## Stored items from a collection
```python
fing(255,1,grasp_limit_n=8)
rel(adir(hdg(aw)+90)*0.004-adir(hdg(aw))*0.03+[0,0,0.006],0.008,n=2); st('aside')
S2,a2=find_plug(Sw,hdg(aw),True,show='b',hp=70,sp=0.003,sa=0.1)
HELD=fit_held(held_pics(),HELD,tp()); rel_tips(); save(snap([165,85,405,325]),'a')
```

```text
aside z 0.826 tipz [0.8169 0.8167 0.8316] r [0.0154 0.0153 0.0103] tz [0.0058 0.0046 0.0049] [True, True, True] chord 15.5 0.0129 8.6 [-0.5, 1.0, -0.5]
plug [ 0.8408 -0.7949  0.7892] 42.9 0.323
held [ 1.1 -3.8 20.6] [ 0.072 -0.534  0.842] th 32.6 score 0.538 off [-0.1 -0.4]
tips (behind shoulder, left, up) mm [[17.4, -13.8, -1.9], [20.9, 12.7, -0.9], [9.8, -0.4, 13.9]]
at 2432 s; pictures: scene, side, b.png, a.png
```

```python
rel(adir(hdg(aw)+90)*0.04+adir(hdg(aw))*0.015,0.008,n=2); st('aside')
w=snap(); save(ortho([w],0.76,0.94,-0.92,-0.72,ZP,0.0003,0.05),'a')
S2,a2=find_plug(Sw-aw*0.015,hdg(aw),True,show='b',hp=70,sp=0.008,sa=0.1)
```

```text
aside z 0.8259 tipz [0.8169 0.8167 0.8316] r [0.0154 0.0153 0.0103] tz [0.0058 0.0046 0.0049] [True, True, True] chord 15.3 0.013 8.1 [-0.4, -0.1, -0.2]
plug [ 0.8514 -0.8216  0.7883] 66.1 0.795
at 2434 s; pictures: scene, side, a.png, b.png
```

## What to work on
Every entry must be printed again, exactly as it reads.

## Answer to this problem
```python
fing(255,1,grasp_limit_n=8)
rel(adir(hdg(aw)+90)*0.004-adir(hdg(aw))*0.03+[0,0,0.006],0.008,n=2); st('aside')
S2,a2=find_plug(Sw,hdg(aw),True,show='b',hp=70,sp=0.003,sa=0.1)
HELD=fit_held(held_pics(),HELD,tp()); rel_tips(); save(snap([165,85,405,325]),'a')
```

```text
aside z 0.826 tipz [0.8169 0.8167 0.8316] r [0.0154 0.0153 0.0103] tz [0.0058 0.0046 0.0049] [True, True, True] chord 15.5 0.0129 8.6 [-0.5, 1.0, -0.5]
plug [ 0.8408 -0.7949  0.7892] 42.9 0.323
held [ 1.1 -3.8 20.6] [ 0.072 -0.534  0.842] th 32.6 score 0.538 off [-0.1 -0.4]
tips (behind shoulder, left, up) mm [[17.4, -13.8, -1.9], [20.9, 12.7, -0.9], [9.8, -0.4, 13.9]]
at 2432 s; pictures: scene, side, b.png, a.png
```

```python
rel(adir(hdg(aw)+90)*0.04+adir(hdg(aw))*0.015,0.008,n=2); st('aside')
w=snap(); save(ortho([w],0.76,0.94,-0.92,-0.72,ZP,0.0003,0.05),'a')
S2,a2=find_plug(Sw-aw*0.015,hdg(aw),True,show='b',hp=70,sp=0.008,sa=0.1)
```

```text
aside z 0.8259 tipz [0.8169 0.8167 0.8316] r [0.0154 0.0153 0.0103] tz [0.0058 0.0046 0.0049] [True, True, True] chord 15.3 0.013 8.1 [-0.4, -0.1, -0.2]
plug [ 0.8514 -0.8216  0.7883] 66.1 0.795
at 2434 s; pictures: scene, side, a.png, b.png
```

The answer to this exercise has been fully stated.